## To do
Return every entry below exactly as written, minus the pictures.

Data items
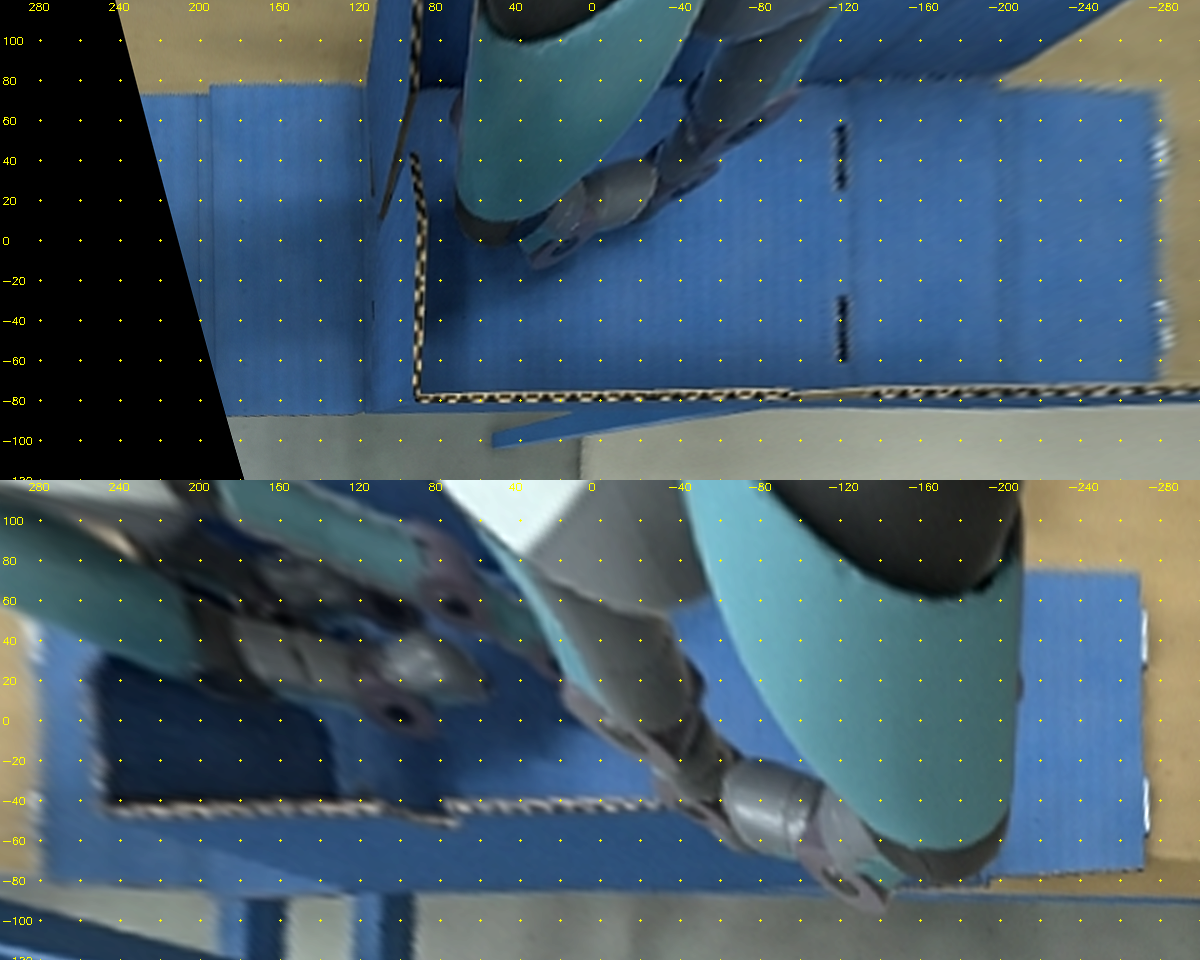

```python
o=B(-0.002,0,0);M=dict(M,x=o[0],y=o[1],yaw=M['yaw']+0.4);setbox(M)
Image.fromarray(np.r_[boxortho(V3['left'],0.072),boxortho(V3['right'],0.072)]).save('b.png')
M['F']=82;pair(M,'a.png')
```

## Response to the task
```python
o=B(-0.002,0,0);M=dict(M,x=o[0],y=o[1],yaw=M['yaw']+0.4);setbox(M)
Image.fromarray(np.r_[boxortho(V3['left'],0.072),boxortho(V3['right'],0.072)]).save('b.png')
M['F']=82;pair(M,'a.png')
```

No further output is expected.